Qatar World Cup 2022: Workers left ‘unpaid’ for months, says Amnesty

26/09/2018 Argaam

 

Migrant workers building infrastructure for the World Cup 2022 and other big projects in Qatar have gone unpaid for months, Amnesty International said in a new report.

 

Contractor Mercury MENA "failed to pay its workers thousands of dollars in wages and work benefits, leaving them stranded and penniless" in the country, the London-based human rights group said.

 

Most of the former Mercury MENA employees interviewed by Amnesty International were owed between $1,370 and $2,470 in salaries and benefits.

 

In Nepal, 34 worked interviewed by Amnesty were owed, on average, $2,035 each.

 

Fifa has said the non-payments were not connected to the World Cup.

 

Some of these workers were helping to build Lusail City, which will host the World Cup's opening and closing games.  Others were working on the Barwa Al Baraha workers’ accommodation complex - ironically promoted by Qatar as a sign of improving conditions for migrant workers, the report noted.

 

According to Amnesty, many Mercury MENA employees had made “huge sacrifices and taken out ruinous loans to take jobs in Qatar.”

 

Ernesto, a piping foreman from the Philippines, told Amnesty that he was in “greater debt after working in Qatar for two years than before he arrived in the country.”

 

Other laborers from Nepal said they had to take their “children out of school or sell land to cover debts incurred by working in Qatar.”

 

Under Qatar’s "Kafala" sponsorship system, companies have had the power to prevent workers from leaving the country or changing jobs, limiting their options to escape abuse or challenge their treatment.
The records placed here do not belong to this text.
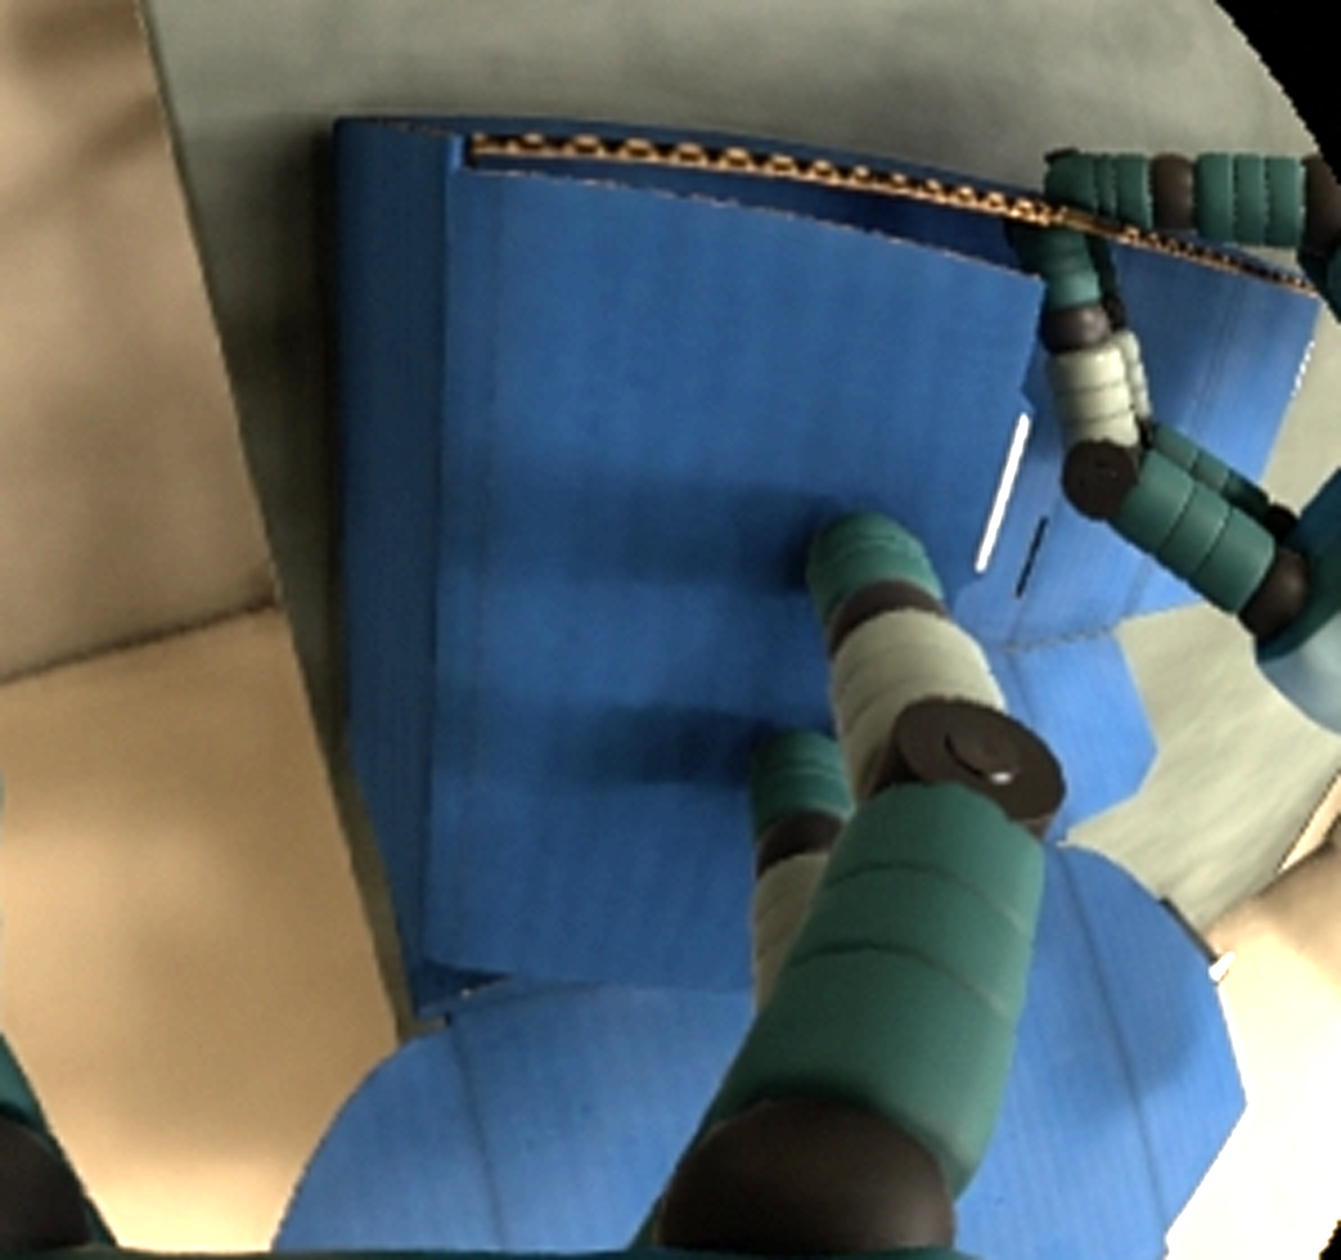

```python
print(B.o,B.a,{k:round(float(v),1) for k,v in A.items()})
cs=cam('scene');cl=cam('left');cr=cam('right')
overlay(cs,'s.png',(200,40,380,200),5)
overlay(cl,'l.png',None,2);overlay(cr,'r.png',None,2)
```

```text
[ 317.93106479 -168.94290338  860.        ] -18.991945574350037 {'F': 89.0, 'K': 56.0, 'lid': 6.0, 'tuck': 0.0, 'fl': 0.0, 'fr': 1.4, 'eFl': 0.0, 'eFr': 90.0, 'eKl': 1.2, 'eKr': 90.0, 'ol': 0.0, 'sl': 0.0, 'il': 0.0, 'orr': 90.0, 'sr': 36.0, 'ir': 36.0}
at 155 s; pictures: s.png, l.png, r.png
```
However, the "exit permit" requirements were removed for most workers in September 2018.

 

Meanwhile, Amnesty has called upon the Qatari government to ensure former employees of Mercury MENA receive the money they earned, and to fundamentally reform the “Kafala” system that has allowed numerous companies to exploit migrant workers.

 

“Sadly, the exploitation of migrant workers by Mercury MENA is not an isolated case. We will continue to pressure the Qatar authorities until promises of overhauling the sponsorship system are delivered, and workers’ rights are fully protected both in law and practice," said Steve Cockburn, director of global issues, Amnesty International.